Есть такой миф, что космонавты — это масоны либо они состоят в той или иной тайной организации. Есть ли что-то такое, учитывая, что большой процент секретности, и обычные люди туда не попадают? Космонавты, испытатели, все люди, которые оказываются за пределами привычного для нас мира, видят наш мир какой он есть на самом деле, кто-то что-то не договаривает из ученых, учебники говорят одно, на деле это все немножко отличается... Есть некое таинство в этом.

Сергей Нефедов:

Раз мы об этом говорим, значит уже никакая не тайна. Скажу по-другому — кто бы в каком сообществе ни находился, это его право, его личный выбор, его личное видение мира, мироздания, Бог с ними, но самое главное, они выполняют эту работу, он прилетел на Луну и походил по Луне, эти ребята полетели и 438 суток отработали в космосе. Дальше мы пойдем на Луну, пойдем на Марс, будем продвигаться. Жизнь главнее, чем все те условности, которые ее обрамляют. Мы же были нормальными людьми, мы любили музыку, театр, наши жены ждали, это же наш тыл, мы тоже о них думали, даже стихи писали. Мы работаем, они нас ждут с маленькими детьми, и нам кажется, что мы им посвящаем свою работу в том числе, в этом тоже шла мотивация. И мы написали такие стихи:

Когда все ночью спит, а ты не спишь,

Тихонько подойди к окну, взгляни на звезды.

Найди мою и мысленно спроси — горишь?

Закрой глаза и слушай шепот звездный.

Если вдруг почувствуешь тепло,

Если вдруг услышишь мироздание, то ты поймешь —

Кричит тебе звезда: я без тебя тоскую, милое создание.
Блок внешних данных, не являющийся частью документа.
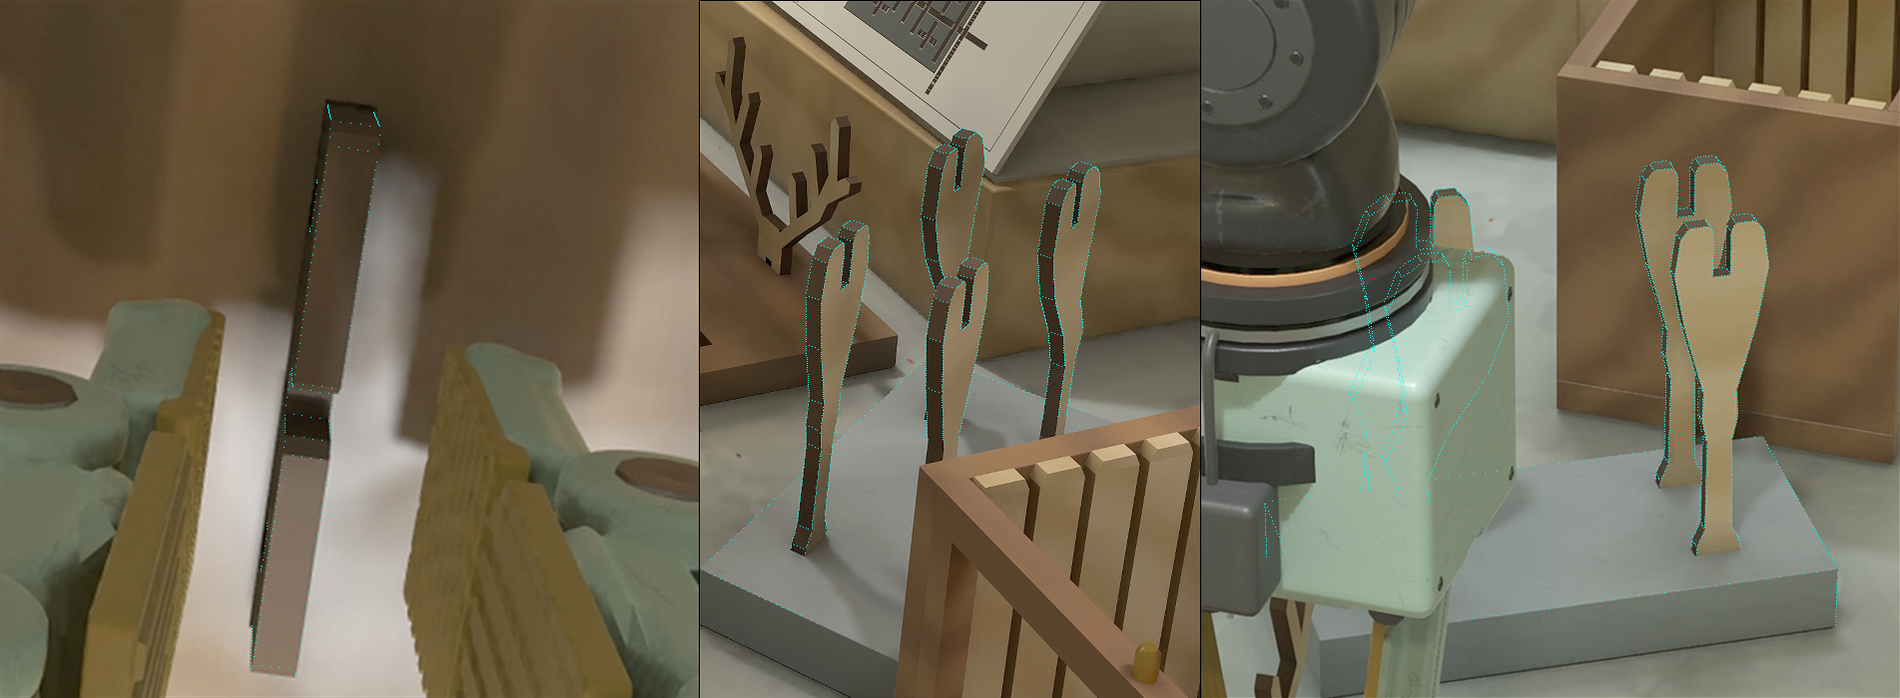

Вот смысл жизни, самый простой, где бы ты ни находился, главное, чтобы был мир, чтобы было возрождение, созидание, взаимное уважение. И когда прошел День Победы, мы же забываем о том, что для наших противников в 1941-1945 гг. мы все были русские, независимо от 100 с лишним национальностей. Мы должны ими и остаться.

Сия Адерес:

Спасибо большое, наша программа подошла к концу. Это был очень необычный, интересный эфир, в гостях у нас сегодня был инженер, космонавт, космический испытатель, академик Российской академии космонавтики Сергей Иванович Нефедов, и как говорит наш сегодняшний гость, героем быть никогда не поздно, дерзайте, покоряйте Луну и космические пространства, которые есть не только в космосе. С вами была Сия Адерес, до новых встреч.